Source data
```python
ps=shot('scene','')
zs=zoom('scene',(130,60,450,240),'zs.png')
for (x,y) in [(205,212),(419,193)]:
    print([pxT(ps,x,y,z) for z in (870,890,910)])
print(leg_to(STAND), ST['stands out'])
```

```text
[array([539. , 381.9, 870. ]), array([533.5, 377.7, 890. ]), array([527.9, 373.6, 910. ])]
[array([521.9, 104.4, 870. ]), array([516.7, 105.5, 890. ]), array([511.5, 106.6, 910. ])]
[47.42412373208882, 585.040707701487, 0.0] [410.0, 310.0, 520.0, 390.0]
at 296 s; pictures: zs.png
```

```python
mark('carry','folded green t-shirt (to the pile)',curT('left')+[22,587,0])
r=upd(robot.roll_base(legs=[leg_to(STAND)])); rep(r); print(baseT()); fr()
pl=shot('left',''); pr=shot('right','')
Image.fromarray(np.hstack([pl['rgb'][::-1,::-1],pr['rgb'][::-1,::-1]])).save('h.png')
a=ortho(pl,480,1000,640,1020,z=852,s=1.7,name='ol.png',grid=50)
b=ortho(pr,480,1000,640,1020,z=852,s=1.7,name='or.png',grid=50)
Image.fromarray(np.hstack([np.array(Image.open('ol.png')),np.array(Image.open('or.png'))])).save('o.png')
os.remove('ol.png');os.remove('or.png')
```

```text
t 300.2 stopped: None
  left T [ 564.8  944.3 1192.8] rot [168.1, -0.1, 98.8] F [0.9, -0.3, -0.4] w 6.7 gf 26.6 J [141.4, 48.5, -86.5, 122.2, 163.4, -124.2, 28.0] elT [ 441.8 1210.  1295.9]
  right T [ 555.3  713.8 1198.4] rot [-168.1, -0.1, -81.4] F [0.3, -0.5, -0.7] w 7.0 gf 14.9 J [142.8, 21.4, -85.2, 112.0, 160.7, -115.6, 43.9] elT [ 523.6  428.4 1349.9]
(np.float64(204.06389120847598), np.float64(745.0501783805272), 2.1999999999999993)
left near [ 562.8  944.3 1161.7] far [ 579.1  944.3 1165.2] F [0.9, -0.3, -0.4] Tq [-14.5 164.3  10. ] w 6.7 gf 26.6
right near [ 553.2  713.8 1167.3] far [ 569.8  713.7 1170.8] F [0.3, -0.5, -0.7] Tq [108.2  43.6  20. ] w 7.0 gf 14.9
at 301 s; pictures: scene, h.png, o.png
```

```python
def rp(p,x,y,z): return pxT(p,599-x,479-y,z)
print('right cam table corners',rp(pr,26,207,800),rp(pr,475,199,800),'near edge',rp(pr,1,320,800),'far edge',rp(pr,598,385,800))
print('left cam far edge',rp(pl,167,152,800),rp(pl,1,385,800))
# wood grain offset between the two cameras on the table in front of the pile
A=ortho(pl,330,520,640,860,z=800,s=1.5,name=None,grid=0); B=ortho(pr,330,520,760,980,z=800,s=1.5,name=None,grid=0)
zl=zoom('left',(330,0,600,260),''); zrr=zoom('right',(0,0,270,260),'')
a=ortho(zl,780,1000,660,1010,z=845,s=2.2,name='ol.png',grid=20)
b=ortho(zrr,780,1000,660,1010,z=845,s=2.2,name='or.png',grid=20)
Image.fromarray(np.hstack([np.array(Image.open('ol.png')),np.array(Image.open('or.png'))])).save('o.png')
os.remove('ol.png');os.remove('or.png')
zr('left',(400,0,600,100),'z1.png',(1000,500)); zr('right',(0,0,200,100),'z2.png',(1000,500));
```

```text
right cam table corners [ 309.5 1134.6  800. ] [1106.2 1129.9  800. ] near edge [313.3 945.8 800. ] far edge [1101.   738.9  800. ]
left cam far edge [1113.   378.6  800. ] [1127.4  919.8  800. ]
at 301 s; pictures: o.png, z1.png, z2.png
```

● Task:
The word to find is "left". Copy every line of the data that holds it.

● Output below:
mark('carry','folded green t-shirt (to the pile)',curT('left')+[22,587,0])
pl=shot('left',''); pr=shot('right','')
  left T [ 564.8  944.3 1192.8] rot [168.1, -0.1, 98.8] F [0.9, -0.3, -0.4] w 6.7 gf 26.6 J [141.4, 48.5, -86.5, 122.2, 163.4, -124.2, 28.0] elT [ 441.8 1210.  1295.9]
left near [ 562.8  944.3 1161.7] far [ 579.1  944.3 1165.2] F [0.9, -0.3, -0.4] Tq [-14.5 164.3  10. ] w 6.7 gf 26.6
print('left cam far edge',rp(pl,167,152,800),rp(pl,1,385,800))
zl=zoom('left',(330,0,600,260),''); zrr=zoom('right',(0,0,270,260),'')
zr('left',(400,0,600,100),'z1.png',(1000,500)); zr('right',(0,0,200,100),'z2.png',(1000,500));
left cam far edge [1113.   378.6  800. ] [1127.4  919.8  800. ]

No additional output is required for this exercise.